Des weiteren stellt die Vielfalt und Menge der Datenquellen ein Problem dar, zumal nicht alle eine dokumentierte Schnittstelle beinhalten. Neue Ansätze für den Zugriff und die Integration der Quellen können mit dieser Schwierigkeit umgehen. Dr. Martin verweist auf ETL-Tools (Extract, transform, load), die entsprechende Funktionen besitzen, wie etwa die Web Extraktions-Tools von SnapLogic mit ihrer REST-basierten Architektur, zertifizierten Konnektoren (Snaps) zu den unterschiedlichsten Anwendungen und einer Pipeline-Ausführungs-Engine.

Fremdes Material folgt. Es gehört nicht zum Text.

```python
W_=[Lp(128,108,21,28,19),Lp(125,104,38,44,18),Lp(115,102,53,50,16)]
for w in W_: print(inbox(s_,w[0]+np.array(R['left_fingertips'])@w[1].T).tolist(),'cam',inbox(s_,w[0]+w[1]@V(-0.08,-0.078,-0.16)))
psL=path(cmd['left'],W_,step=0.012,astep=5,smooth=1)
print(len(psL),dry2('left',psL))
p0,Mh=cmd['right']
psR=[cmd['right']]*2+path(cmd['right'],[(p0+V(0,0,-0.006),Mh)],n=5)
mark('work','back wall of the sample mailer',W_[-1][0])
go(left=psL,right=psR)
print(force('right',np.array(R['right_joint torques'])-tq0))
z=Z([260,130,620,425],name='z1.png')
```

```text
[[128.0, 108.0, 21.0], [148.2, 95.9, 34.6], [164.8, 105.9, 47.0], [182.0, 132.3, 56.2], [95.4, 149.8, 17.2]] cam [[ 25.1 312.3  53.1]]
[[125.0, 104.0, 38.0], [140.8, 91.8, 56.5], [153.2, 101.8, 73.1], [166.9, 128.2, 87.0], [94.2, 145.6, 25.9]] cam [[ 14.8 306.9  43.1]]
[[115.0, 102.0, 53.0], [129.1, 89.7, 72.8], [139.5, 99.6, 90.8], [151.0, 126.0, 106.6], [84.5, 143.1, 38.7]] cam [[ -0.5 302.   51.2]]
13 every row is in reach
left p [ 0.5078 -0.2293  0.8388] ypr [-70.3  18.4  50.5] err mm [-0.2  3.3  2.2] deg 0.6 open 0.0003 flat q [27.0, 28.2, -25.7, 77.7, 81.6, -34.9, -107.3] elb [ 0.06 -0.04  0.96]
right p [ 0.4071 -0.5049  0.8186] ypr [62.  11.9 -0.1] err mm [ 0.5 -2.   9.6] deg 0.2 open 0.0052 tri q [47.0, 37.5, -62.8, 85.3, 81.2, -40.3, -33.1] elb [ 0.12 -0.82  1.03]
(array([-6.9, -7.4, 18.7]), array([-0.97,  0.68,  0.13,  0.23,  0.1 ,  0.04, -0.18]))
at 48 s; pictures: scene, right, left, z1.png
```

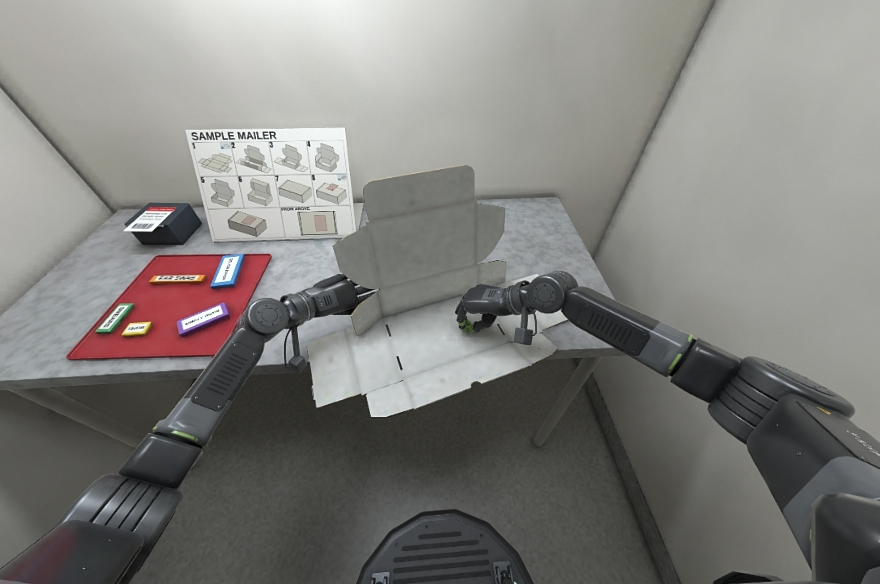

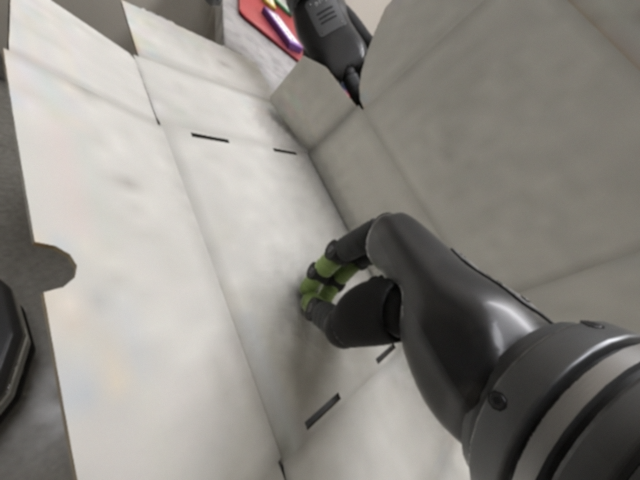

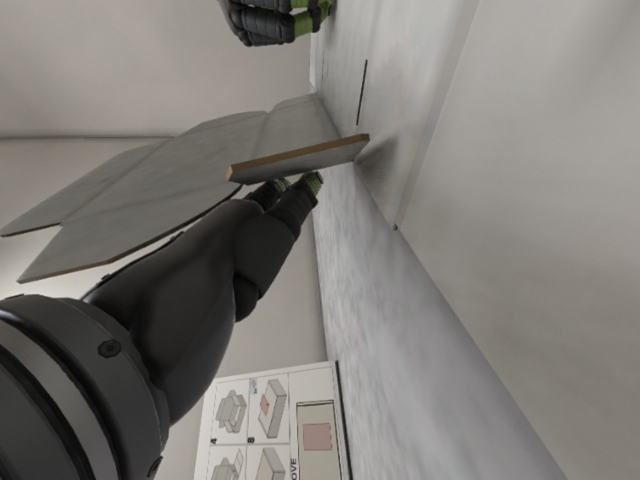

Erwähnenswert in diesem Bereich ist auch Kapow Software, denn der Extraction Browser kann Daten aus fast jeder Quelle selbst dann extrahieren, wenn kein API vorhanden ist. Möglich machen das die Miniroboter, die direkt über die Web-Schnittstelle einer Anwendung (über JavaScript oder HTML), die anwendungslogische Ebene (über API, SOAP/REST/XML) oder die Datenbankebene (über SQL) auf Daten zugreifen. Hierzu ahmen die Kapow Robots eine Benutzerinteraktion Schritt für Schritt nach und automatisieren den Prozess für die Extraktion der relevanten Daten mit dem erforderlichen Kontext aus Eingabewerten und Auswahloptionen.